Nell’ambito della mostra OPEN. Confini di luce per un mondo di pace, promossa e organizzata dal Comune di Trieste – Assessorato alle Politiche della Cultura e del Turismo e curata da Marianna Accerboni, nella Sala Carlo Sbisà del Magazzino 26 del Porto Vecchio di Trieste, venerdì 6 giugno alle 19, avrà luogo il secondo degli eventi collaterali della rassegna, con l’intervento di Diego Marani, scrittore e glottoteta di fama internazionale, che dialogherà con la curatrice sul tema molto attuale di “Com’è cambiata oggi la percezione del confine?”.
L’argomento è perfettamente in linea con il filo conduttore della mostra OPEN, progetto espositivo multimediale di arte visiva e musica che, attraverso la multiforme creatività di 7 artisti contemporanei del Nord Est – Paolo Cervi Kervischer, Claudio Mario Feruglio, Jasna Merkù, Zoran Music, Luigi Spacal, Carlo Vidoni, Toni Zanussi –, suggerisce, nello spirito e nel contesto borderless di GO! 2025 – Gorizia e Nova Gorica Capitale europea della cultura, di cui fa parte, un mondo di pace e di condivisione.
«Siamo abituati a pensare al confine – spiega Diego Marani – come ad una linea, una barriera che segna la fine di una cosa e l’inizio di un altra.

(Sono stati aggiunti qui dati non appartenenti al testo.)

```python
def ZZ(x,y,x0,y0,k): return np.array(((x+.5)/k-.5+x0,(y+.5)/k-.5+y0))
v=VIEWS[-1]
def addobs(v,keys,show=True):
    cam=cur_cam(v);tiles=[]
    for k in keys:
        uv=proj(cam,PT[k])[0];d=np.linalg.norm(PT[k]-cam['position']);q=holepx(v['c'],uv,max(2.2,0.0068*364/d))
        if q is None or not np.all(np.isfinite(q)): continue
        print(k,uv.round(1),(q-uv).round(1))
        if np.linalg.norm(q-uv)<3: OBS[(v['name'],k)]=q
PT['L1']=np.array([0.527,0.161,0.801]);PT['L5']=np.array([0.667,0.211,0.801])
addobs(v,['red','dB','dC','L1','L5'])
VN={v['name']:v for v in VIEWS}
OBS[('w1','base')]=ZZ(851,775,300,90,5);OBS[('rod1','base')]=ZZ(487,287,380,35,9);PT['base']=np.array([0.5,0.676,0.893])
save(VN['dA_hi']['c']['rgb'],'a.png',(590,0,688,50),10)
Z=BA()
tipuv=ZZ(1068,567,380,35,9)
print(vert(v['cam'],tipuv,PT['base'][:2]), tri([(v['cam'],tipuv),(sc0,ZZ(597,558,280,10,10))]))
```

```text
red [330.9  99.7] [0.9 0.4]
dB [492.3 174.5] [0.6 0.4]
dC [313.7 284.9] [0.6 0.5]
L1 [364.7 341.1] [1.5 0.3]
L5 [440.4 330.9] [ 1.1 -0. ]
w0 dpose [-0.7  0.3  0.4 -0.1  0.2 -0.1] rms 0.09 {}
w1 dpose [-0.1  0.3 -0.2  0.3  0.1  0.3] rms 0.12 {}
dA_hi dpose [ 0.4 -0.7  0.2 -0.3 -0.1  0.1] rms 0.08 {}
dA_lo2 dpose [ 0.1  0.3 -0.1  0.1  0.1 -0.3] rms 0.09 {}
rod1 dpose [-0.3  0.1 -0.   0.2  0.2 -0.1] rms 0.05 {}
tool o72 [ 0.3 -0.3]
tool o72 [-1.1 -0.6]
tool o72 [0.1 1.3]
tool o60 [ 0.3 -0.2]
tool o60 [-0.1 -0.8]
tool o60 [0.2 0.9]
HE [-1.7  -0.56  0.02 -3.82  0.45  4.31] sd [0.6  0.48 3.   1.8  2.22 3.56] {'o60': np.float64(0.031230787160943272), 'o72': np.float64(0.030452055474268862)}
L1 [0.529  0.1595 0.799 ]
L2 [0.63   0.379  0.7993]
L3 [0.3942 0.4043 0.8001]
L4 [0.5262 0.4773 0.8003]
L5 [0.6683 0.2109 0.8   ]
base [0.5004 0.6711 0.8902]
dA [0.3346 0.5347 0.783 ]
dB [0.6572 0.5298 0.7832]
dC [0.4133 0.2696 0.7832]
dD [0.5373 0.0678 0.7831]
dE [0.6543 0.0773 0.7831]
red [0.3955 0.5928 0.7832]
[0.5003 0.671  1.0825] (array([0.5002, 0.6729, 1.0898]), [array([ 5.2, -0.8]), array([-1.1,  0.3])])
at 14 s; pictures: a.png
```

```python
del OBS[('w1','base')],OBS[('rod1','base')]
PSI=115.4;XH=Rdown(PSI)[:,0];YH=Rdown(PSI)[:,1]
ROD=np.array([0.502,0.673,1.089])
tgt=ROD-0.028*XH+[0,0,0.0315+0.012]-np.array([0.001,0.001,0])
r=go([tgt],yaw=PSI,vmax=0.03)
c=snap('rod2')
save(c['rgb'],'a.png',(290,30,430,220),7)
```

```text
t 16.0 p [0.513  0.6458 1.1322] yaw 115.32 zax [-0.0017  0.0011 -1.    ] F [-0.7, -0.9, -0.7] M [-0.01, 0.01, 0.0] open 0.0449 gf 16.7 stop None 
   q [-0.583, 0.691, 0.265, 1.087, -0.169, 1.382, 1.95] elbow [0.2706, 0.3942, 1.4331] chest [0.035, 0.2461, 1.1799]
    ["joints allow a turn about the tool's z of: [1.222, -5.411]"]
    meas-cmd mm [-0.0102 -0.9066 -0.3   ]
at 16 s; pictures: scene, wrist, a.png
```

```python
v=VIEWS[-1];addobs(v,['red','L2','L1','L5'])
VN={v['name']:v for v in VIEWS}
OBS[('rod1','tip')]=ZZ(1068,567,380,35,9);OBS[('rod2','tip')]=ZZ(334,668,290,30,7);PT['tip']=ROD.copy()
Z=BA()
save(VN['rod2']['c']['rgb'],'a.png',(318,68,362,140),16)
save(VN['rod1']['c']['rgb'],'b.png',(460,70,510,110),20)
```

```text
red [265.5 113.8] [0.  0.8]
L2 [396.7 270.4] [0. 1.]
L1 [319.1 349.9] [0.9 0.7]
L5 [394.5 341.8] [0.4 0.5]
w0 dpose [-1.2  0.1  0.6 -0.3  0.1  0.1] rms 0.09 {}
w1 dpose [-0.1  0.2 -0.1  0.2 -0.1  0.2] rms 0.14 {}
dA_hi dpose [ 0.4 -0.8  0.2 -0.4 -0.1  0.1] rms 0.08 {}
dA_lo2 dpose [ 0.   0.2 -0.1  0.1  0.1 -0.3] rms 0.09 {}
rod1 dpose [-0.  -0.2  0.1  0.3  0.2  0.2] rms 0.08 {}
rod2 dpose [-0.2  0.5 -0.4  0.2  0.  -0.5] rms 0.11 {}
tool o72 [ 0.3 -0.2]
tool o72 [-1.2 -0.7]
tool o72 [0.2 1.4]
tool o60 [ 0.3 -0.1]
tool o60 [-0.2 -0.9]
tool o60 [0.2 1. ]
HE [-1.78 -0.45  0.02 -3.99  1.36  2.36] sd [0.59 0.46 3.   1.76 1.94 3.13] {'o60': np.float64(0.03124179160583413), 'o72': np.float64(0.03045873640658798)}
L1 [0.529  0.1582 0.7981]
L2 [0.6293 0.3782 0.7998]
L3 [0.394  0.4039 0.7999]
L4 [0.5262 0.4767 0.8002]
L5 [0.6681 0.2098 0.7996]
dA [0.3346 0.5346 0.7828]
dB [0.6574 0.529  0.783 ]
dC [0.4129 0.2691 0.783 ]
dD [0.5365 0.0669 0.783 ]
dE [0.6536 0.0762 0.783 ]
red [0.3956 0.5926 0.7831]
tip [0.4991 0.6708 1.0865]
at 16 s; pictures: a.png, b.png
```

Ma in latino confine si dice limes e il limes era il viottolo che costeggiava i campi. Non divideva, accompagnava. Il confine non è dunque una cesura ma un luogo vero e proprio. Del resto in inglese si parla di borderland, un sostantivo che dà al confine un’estensione. Gli artisti di questa mostra esplorano la terra di mezzo del confine e la usano anche per misurare un loro confine artistico. Forse inconsapevolmente praticando l’antica religione romana devota al dio Terminus, celebrato l’ultimo giorno dell’anno, protettore dei confini non solo geografici ma anche morali ed etici. C’è in queste opere come in ogni confine, la certezza della provvisorietà. Come il confine non è mai definito per sempre ma cambia e cambia chi vi si affaccia, così l’arte non cessa di spostare i propri confini al punto da avere come unico vero confine la ricerca. Il confine ha un potere inaudito e spesso credendo di dividere noi dagli altri per impedire ogni commistione, finisce per far esistere un altro ancora, un terzo identitario che ha bisogno degli altri due per esistere. Queste opere praticano esattamente questo artificio e si proiettano al di là di quello che esprimono, nella diversità degli stili e delle tecniche in un ammiccamento all’altrove che, ci si rende conto, scaturisce dal loro accostamento, dall’essere sapientemente riuniti in questa mostra.»
Seguirà una visita guidata alla mostra OPEN e una degustazione di vini dell’Azienda Agricola Zidarich (Prepotto, Duino Aurisina).